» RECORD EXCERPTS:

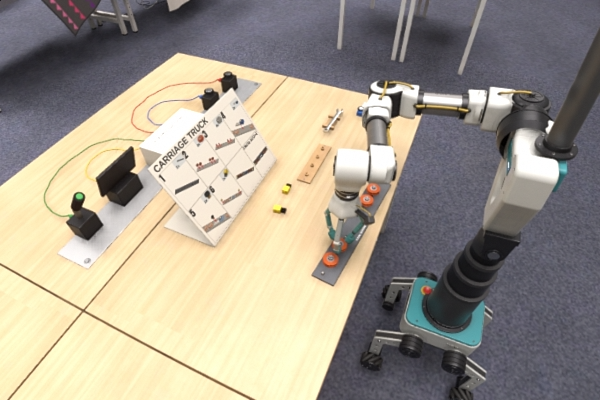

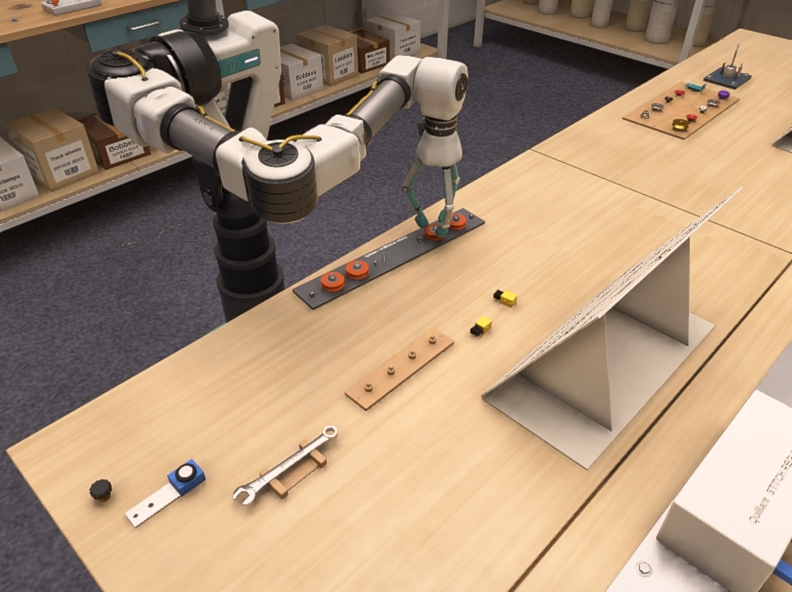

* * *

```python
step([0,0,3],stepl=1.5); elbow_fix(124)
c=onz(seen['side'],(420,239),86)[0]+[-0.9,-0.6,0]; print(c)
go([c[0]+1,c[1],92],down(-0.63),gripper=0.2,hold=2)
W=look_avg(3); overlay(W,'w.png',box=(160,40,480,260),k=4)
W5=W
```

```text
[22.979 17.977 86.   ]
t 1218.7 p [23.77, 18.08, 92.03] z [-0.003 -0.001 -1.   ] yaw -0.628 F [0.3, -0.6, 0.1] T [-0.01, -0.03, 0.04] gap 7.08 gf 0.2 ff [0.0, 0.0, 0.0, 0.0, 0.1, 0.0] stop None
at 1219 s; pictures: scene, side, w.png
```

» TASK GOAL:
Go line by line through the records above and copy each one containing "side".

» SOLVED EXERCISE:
c=onz(seen['side'],(420,239),86)[0]+[-0.9,-0.6,0]; print(c)
at 1219 s; pictures: scene, side, w.png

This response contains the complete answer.